The hurdle that the rescue statutes need to clear is the provision of the Illinois Constitution (Article XIII, Section 5) that reads as follows:

Membership in any pension or retirement system of the State . . . shall be an enforceable contractual relationship, the benefits of which shall not be diminished or impaired.

As I pointed out in the May 2015 article, the best hope the legislature would have of trying to meet the constitutional test would be to pass a statute that explicitly protected all benefits accrued up to the effective date of the statute, and altered only benefits going forward from that date.  But, for reasons that I don't understand, the legislature did not attempt to meet that criterion in its initial 2013 statute, nor did it try to meet the criterion in the 2014 statute at issue in the new case.  For example, as set forth in the Supreme Court's decision,

The provisions in Public Act 98-641 . . . reduce the value of annual annuity increases, eliminate them entirely for certain years, postpone the time at which they begin, and completely eliminate the compounding component.
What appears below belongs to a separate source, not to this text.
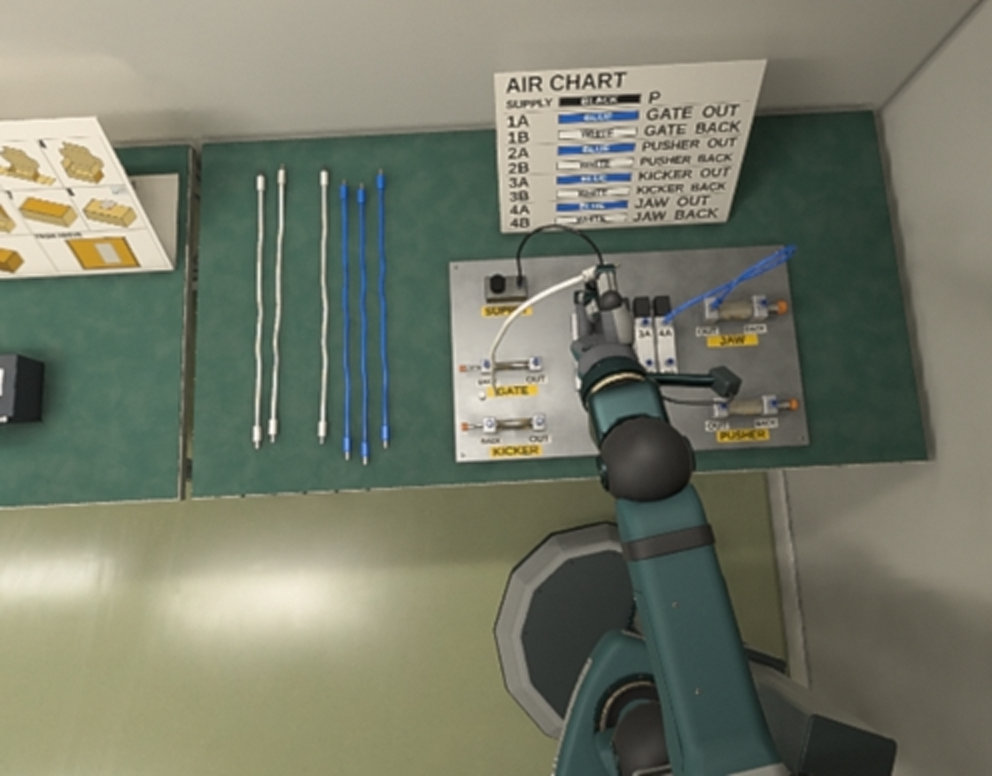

The Act expressly states that these changes “apply regardless of whether the employee was in active service on or after the effective date of this amendatory Act."

In other words, they tried to cut pension payments even for those who had already retired, and therefore whose pension benefits, like it or not, were already fully accrued.  In partial defense of the legislature, this statute had already been enacted at the time of the Illinois Supreme Court's prior decision in 2015.  But still, I would have thought they would at least have made an effort to segregate out those cuts that only applied to as-yet-unaccrued benefits, in an effort to get those sustained; but they did not do that.

And now, with two rather angry and impatient, and unanimous, Illinois Supreme Court decisions on the books, the prospects for getting the court to recognize the already-accrued versus yet-to-be-accrued distinction have to be diminished.  Pension crises move with agonizing slowness, but some are predicting that the earliest of the Illinois funds to run out of money and start bouncing checks could hit that point in the early 2020s.

So Illinois has now lost three full years in its attempts to reform its pensions, and with each passing year its options get fewer and worse.  Of course, what the employee unions want is massive tax increases.  Short of that, what's left?

  • A reform that recognizes the already-accrued/yet-to-be-accrued distinction.  At this point, such a reform would basically have to end future accruals, perhaps by replacing the defined benefit plans entirely with defined contribution plans.  The Illinois Supreme Court should approve this, but that doesn't mean that they will.
  • Massive firings of senior employees and replacing them with new employees who have only defined contribution plans.
  • Or, Illinois and Chicago can just stop putting money into the plans and see what happens.  When New Jersey recently tried that approach, its Supreme Court upheld the governor.  Will Illinois's do the same?

Meanwhile, Chicago's population, after what had seemed to be a turnaround, appears to have resumed its long-term decline.  Chicago's population reached its peak in 1950 at 3,620,962, and then went into an extended decline.  By 1990 it was 2,783,911.  After a small recovery in the 90s, decline resumed.  By 2010 the population was 2,695,598.  The Census Bureau has not yet released a 2015 estimate for Chicago, but just a few days ago it released an estimate for Cook County (the county that includes Chicago) that showed the entire county losing population.  Previously, Chicago's losses had been more than offset by gains in the remainder of Cook County. 

If you move your business into Illinois or Chicago, you voluntarily agree to take on the burden of the underfunded pensions, meaning that you agree to pay taxes now and in the future for services that were rendered in the past when you weren't around.  Now, why would rational people do that?